Эксперимента ради калека включил репродуктор и прокричал в него:
— Внимание! Внимание! Тибор Макмастерс застрял на холме, и ему грозит смерть. Помогите, ради всего святого! Слышит меня кто-нибудь?
Он выключил репродуктор и молча шарил глазами по местности. Вот и все, что он может сделать для своего спасения. Не слишком много.
Так он и сидел в своей тележке — понурившись, в плену горестных мыслей.
Пит Сэндз обратился к детишкам:
— А ну-ка, припомните, вы не видели безрукого безногого калеку в тележке, которую тащит корова? Его нельзя не запомнить! Он должен был проезжать тут вчера, перед самым вечером. Ну, вспомнили?
Он внимательно вглядывался в ребячьи лица, пытаясь угадать, не скрывают ли они чего-нибудь. Не исключено, что они сознательно не хотят говорить о Тиборе. Кто их знает, может, они его убили!
— Если расскажете, получите хороший подарок, — продолжил Пит, засовывая руку в карман своего пиджака. — Глядите! Настоящая твердая карамель из настоящего белого сахара.
Он протянул длинную конфету стайке окруживших его ребят, но ни один из них не принял подарок от чужака. Негритята внимательно смотрели на него — снизу вверх, словно пытались уловить скрытые намерения незнакомого дяди.
Однако самый маленький негритенок не утерпел в конце концов и протянул руку к конфете. Стоило Питу отдать вожделенную карамелину, как мальчуган быстро попятился назад и спрятался за спинами товарищей. Вот так — ни информации, ни конфеты.
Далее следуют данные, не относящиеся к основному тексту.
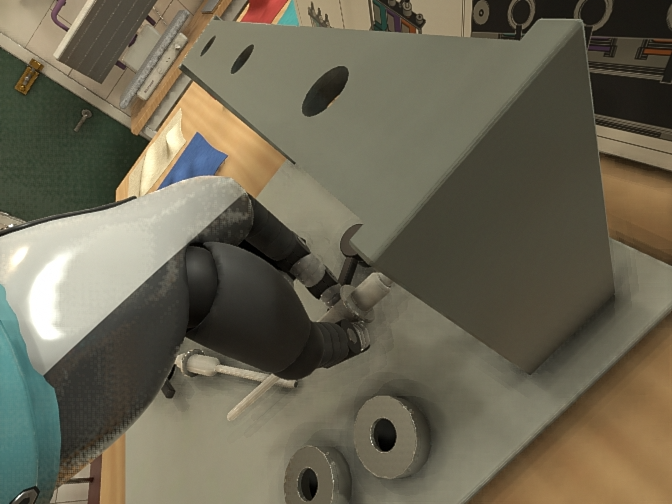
— Я ваш друг, — сказал Пит, возбужденно взмахнув руками. — Я ищу этого калеку, чтобы оказать ему помощь. Тут в округе неспокойно — его могут остановить, отобрать тележку. Корова может споткнуться и упасть и вывернуть его на землю… Вы только представьте, как он лежит у дороги — один-одинешенек — и умирает медленной смертью!
Некоторые из темнокожих мальчишек заулыбались.
— А мы знаем, кто вы такой, — сказал один из них. — Вы пащенок старикашки Абернати. Вы верите в Ветхого Господа. А вот тот калека, он учил нас катехизису!
— Он проповедовал вам Господа Гнева?
— И вам бы в него следовало верить, — сказал другой мальчик. — Здесь царство Его, а не того недотепы с креста.
— Это вы так думаете. Точнее, это вам взрослые внушают, — сказал Пит. — Я же думаю иначе. Я общаюсь с тем, кого вы называете Ветхим Богом, уже много лет. Я его хорошо знаю. Он вовсе не недотепа.
— Но вашему Богу было слабо устроить классную войну! — сказал тот же мальчик с насмешливой ухмылкой.